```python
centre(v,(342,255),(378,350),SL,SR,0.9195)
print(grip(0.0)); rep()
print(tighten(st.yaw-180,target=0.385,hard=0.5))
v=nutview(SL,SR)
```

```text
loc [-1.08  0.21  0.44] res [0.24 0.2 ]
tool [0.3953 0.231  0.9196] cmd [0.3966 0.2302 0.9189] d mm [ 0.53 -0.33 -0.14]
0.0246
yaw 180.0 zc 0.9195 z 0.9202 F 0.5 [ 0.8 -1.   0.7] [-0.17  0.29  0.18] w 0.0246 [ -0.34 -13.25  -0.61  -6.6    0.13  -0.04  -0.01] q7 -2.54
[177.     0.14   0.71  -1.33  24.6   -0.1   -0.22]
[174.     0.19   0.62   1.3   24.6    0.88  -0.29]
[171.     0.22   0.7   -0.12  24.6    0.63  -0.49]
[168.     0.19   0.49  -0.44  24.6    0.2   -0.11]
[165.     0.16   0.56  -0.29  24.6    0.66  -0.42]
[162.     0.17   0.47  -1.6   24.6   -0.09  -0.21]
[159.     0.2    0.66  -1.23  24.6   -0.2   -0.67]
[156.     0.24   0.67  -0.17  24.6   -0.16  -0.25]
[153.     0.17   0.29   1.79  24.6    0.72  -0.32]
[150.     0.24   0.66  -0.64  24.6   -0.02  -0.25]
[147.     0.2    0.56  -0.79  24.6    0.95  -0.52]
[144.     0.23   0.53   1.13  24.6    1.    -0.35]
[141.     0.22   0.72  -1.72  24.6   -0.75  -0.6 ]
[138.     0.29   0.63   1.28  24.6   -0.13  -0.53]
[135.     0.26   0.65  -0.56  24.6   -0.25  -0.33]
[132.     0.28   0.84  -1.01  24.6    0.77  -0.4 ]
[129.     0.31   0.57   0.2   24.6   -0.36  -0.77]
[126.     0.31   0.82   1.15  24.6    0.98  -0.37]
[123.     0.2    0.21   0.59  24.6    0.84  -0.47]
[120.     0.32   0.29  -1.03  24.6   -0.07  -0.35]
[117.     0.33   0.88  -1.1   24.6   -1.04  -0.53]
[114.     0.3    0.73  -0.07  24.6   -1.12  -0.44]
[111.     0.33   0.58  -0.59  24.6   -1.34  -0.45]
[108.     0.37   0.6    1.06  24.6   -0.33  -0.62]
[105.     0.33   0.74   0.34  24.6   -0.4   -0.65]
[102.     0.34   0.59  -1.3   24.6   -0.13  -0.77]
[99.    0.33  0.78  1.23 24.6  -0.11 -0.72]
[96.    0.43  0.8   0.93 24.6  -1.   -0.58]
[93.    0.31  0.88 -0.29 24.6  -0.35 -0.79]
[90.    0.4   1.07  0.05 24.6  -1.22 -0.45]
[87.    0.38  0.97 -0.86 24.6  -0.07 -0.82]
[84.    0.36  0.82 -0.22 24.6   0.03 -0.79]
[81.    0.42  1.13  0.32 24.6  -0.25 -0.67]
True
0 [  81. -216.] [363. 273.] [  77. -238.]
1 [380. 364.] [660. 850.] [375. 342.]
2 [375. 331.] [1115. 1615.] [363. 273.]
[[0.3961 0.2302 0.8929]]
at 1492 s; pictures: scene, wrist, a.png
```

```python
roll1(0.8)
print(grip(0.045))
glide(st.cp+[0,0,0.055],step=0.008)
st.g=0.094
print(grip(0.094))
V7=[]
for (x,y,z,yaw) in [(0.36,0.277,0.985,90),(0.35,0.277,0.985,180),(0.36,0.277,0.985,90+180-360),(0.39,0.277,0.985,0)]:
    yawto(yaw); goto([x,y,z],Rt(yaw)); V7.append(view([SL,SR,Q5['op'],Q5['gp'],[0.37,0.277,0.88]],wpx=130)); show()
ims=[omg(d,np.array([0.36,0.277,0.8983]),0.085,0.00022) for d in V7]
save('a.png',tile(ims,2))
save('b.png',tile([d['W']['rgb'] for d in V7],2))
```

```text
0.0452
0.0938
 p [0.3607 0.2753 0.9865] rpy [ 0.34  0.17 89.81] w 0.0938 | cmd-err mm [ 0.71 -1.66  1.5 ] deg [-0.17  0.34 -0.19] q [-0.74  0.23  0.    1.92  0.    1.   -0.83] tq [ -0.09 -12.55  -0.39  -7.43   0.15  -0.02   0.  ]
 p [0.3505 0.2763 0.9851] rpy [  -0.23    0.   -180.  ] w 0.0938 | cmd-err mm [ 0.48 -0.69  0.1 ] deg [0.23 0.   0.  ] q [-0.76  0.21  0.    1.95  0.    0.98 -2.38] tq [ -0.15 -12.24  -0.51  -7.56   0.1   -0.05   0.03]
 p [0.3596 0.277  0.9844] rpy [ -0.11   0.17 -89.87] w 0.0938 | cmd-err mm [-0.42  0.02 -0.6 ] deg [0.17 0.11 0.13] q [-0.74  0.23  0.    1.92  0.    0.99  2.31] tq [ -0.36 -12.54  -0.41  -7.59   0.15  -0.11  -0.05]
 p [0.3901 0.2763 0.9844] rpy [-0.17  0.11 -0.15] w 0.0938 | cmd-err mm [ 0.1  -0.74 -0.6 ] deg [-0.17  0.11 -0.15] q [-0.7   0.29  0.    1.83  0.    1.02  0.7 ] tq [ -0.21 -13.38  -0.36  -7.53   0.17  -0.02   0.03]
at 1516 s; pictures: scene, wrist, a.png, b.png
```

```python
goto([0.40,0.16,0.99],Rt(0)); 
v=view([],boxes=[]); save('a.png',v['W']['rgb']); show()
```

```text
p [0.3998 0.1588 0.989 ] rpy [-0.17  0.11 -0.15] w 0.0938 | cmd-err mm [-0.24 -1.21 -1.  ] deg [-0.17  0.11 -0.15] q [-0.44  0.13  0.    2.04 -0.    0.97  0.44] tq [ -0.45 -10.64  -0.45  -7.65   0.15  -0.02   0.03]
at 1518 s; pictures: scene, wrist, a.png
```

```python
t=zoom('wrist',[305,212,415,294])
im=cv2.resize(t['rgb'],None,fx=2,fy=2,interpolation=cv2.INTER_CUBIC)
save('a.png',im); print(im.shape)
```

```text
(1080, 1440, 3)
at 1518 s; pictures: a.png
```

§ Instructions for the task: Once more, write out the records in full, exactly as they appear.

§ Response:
```python
centre(v,(342,255),(378,350),SL,SR,0.9195)
print(grip(0.0)); rep()
print(tighten(st.yaw-180,target=0.385,hard=0.5))
v=nutview(SL,SR)
```

```text
loc [-1.08  0.21  0.44] res [0.24 0.2 ]
tool [0.3953 0.231  0.9196] cmd [0.3966 0.2302 0.9189] d mm [ 0.53 -0.33 -0.14]
0.0246
yaw 180.0 zc 0.9195 z 0.9202 F 0.5 [ 0.8 -1.   0.7] [-0.17  0.29  0.18] w 0.0246 [ -0.34 -13.25  -0.61  -6.6    0.13  -0.04  -0.01] q7 -2.54
[177.     0.14   0.71  -1.33  24.6   -0.1   -0.22]
[174.     0.19   0.62   1.3   24.6    0.88  -0.29]
[171.     0.22   0.7   -0.12  24.6    0.63  -0.49]
[168.     0.19   0.49  -0.44  24.6    0.2   -0.11]
[165.     0.16   0.56  -0.29  24.6    0.66  -0.42]
[162.     0.17   0.47  -1.6   24.6   -0.09  -0.21]
[159.     0.2    0.66  -1.23  24.6   -0.2   -0.67]
[156.     0.24   0.67  -0.17  24.6   -0.16  -0.25]
[153.     0.17   0.29   1.79  24.6    0.72  -0.32]
[150.     0.24   0.66  -0.64  24.6   -0.02  -0.25]
[147.     0.2    0.56  -0.79  24.6    0.95  -0.52]
[144.     0.23   0.53   1.13  24.6    1.    -0.35]
[141.     0.22   0.72  -1.72  24.6   -0.75  -0.6 ]
[138.     0.29   0.63   1.28  24.6   -0.13  -0.53]
[135.     0.26   0.65  -0.56  24.6   -0.25  -0.33]
[132.     0.28   0.84  -1.01  24.6    0.77  -0.4 ]
[129.     0.31   0.57   0.2   24.6   -0.36  -0.77]
[126.     0.31   0.82   1.15  24.6    0.98  -0.37]
[123.     0.2    0.21   0.59  24.6    0.84  -0.47]
[120.     0.32   0.29  -1.03  24.6   -0.07  -0.35]
[117.     0.33   0.88  -1.1   24.6   -1.04  -0.53]
[114.     0.3    0.73  -0.07  24.6   -1.12  -0.44]
[111.     0.33   0.58  -0.59  24.6   -1.34  -0.45]
[108.     0.37   0.6    1.06  24.6   -0.33  -0.62]
[105.     0.33   0.74   0.34  24.6   -0.4   -0.65]
[102.     0.34   0.59  -1.3   24.6   -0.13  -0.77]
[99.    0.33  0.78  1.23 24.6  -0.11 -0.72]
[96.    0.43  0.8   0.93 24.6  -1.   -0.58]
[93.    0.31  0.88 -0.29 24.6  -0.35 -0.79]
[90.    0.4   1.07  0.05 24.6  -1.22 -0.45]
[87.    0.38  0.97 -0.86 24.6  -0.07 -0.82]
[84.    0.36  0.82 -0.22 24.6   0.03 -0.79]
[81.    0.42  1.13  0.32 24.6  -0.25 -0.67]
True
0 [  81. -216.] [363. 273.] [  77. -238.]
1 [380. 364.] [660. 850.] [375. 342.]
2 [375. 331.] [1115. 1615.] [363. 273.]
[[0.3961 0.2302 0.8929]]
at 1492 s; pictures: scene, wrist, a.png
```

```python
roll1(0.8)
print(grip(0.045))
glide(st.cp+[0,0,0.055],step=0.008)
st.g=0.094
print(grip(0.094))
V7=[]
for (x,y,z,yaw) in [(0.36,0.277,0.985,90),(0.35,0.277,0.985,180),(0.36,0.277,0.985,90+180-360),(0.39,0.277,0.985,0)]:
    yawto(yaw); goto([x,y,z],Rt(yaw)); V7.append(view([SL,SR,Q5['op'],Q5['gp'],[0.37,0.277,0.88]],wpx=130)); show()
ims=[omg(d,np.array([0.36,0.277,0.8983]),0.085,0.00022) for d in V7]
save('a.png',tile(ims,2))
save('b.png',tile([d['W']['rgb'] for d in V7],2))
```

```text
0.0452
0.0938
 p [0.3607 0.2753 0.9865] rpy [ 0.34  0.17 89.81] w 0.0938 | cmd-err mm [ 0.71 -1.66  1.5 ] deg [-0.17  0.34 -0.19] q [-0.74  0.23  0.    1.92  0.    1.   -0.83] tq [ -0.09 -12.55  -0.39  -7.43   0.15  -0.02   0.  ]
 p [0.3505 0.2763 0.9851] rpy [  -0.23    0.   -180.  ] w 0.0938 | cmd-err mm [ 0.48 -0.69  0.1 ] deg [0.23 0.   0.  ] q [-0.76  0.21  0.    1.95  0.    0.98 -2.38] tq [ -0.15 -12.24  -0.51  -7.56   0.1   -0.05   0.03]
 p [0.3596 0.277  0.9844] rpy [ -0.11   0.17 -89.87] w 0.0938 | cmd-err mm [-0.42  0.02 -0.6 ] deg [0.17 0.11 0.13] q [-0.74  0.23  0.    1.92  0.    0.99  2.31] tq [ -0.36 -12.54  -0.41  -7.59   0.15  -0.11  -0.05]
 p [0.3901 0.2763 0.9844] rpy [-0.17  0.11 -0.15] w 0.0938 | cmd-err mm [ 0.1  -0.74 -0.6 ] deg [-0.17  0.11 -0.15] q [-0.7   0.29  0.    1.83  0.    1.02  0.7 ] tq [ -0.21 -13.38  -0.36  -7.53   0.17  -0.02   0.03]
at 1516 s; pictures: scene, wrist, a.png, b.png
```

```python
goto([0.40,0.16,0.99],Rt(0)); 
v=view([],boxes=[]); save('a.png',v['W']['rgb']); show()
```

```text
p [0.3998 0.1588 0.989 ] rpy [-0.17  0.11 -0.15] w 0.0938 | cmd-err mm [-0.24 -1.21 -1.  ] deg [-0.17  0.11 -0.15] q [-0.44  0.13  0.    2.04 -0.    0.97  0.44] tq [ -0.45 -10.64  -0.45  -7.65   0.15  -0.02   0.03]
at 1518 s; pictures: scene, wrist, a.png
```

```python
t=zoom('wrist',[305,212,415,294])
im=cv2.resize(t['rgb'],None,fx=2,fy=2,interpolation=cv2.INTER_CUBIC)
save('a.png',im); print(im.shape)
```

```text
(1080, 1440, 3)
at 1518 s; pictures: a.png
```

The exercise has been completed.